Experts say Gen Z has started saving and investing their money at a younger age compared to prior generations!

Gen Z – born between 1997 and 2012 – is beginning saving and investing much earlier than previous generations, which experts say is proving to be a significant advantage. According to the 2024 Schwab Modern Wealth survey, Gen Z adults started investing at an average age of 19. In comparison, baby boomers began at 35, and millennials started at 25. The survey, conducted in March, included 1,000 Americans aged 21 to 75.

“One of the magical qualities of investing is the power of time and compounding and starting early and starting small. Saving a dollar today and allowing it to grow and the earnings on that to compound over years increases significant wealth”, said Rob Williams, a certified financial planner and the managing director of financial planning at Charles Schwab.

Starting to invest early offers substantial financial benefits. For instance, a teenager who opens a retirement savings account could accumulate significantly more wealth than someone who begins saving in their twenties. Experts recommend young people open a Roth IRA (Individual Retirement Account), which allows after-tax contributions, offers tax-free growth, and tax-free withdrawals in retirement.

“Every young person, the minute they get their first job, should only be doing Roth IRAs if they qualify, or Roth 401(k)s.

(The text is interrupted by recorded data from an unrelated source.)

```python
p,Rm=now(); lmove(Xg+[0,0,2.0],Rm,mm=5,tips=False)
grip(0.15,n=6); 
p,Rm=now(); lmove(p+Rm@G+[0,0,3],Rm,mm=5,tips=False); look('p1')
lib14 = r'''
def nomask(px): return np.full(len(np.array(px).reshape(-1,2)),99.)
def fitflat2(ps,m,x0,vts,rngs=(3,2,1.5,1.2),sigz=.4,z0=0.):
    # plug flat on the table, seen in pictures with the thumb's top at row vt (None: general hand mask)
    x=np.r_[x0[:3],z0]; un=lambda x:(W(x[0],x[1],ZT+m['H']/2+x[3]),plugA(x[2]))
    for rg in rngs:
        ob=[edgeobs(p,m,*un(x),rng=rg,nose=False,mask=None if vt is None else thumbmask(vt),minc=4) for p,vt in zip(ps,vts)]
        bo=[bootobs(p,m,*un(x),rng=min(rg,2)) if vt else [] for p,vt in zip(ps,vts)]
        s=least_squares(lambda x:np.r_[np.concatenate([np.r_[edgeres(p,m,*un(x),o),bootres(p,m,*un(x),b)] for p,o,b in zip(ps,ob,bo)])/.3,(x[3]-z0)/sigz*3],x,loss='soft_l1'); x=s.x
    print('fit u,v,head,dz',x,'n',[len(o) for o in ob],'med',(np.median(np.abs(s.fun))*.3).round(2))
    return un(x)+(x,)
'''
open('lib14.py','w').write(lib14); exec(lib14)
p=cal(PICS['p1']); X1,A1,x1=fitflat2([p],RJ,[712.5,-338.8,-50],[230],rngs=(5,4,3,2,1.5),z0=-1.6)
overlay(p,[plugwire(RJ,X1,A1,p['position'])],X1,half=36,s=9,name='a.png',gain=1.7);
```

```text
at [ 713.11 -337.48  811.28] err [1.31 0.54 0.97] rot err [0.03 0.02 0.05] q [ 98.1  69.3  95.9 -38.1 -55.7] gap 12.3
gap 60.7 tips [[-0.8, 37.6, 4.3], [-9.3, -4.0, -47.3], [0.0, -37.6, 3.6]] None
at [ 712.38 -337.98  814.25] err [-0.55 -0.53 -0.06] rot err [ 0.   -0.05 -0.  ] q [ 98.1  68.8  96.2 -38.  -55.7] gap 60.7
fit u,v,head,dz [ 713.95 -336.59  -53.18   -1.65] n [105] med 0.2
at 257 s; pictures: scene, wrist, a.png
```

Get the vehicle, the receptacle, the Roth IRA set up and it’s more likely they’ll make it a habit for the rest of their lives as they see their account grow”, said Ed Slott, an IRA expert and certified public accountant.

Gen Z’s early interest in investing is bolstered by increased access to financial resources. The Schwab report notes that 28% of Gen Z learned about investing in school, compared to 19% of millennials and 12% of Gen X.

The survey also shows that most Americans are skeptical of financial influencers on social media. 76% of respondents don’t follow any finance influencers, and 65% say social media has no impact on their investments. The majority prefers consulting a financial advisor (57%) over social media platforms (42%) for financial advice.

“There’s a lot of information out there, but that does not equate to knowledge or context or sometimes the hype of certain parts of the markets that feel attractive, but may not be very good for your long-term investment health. It’s like being attracted to an ice cream cone versus, you know, the more boring balanced diet, to build wealth over time”, Williams said.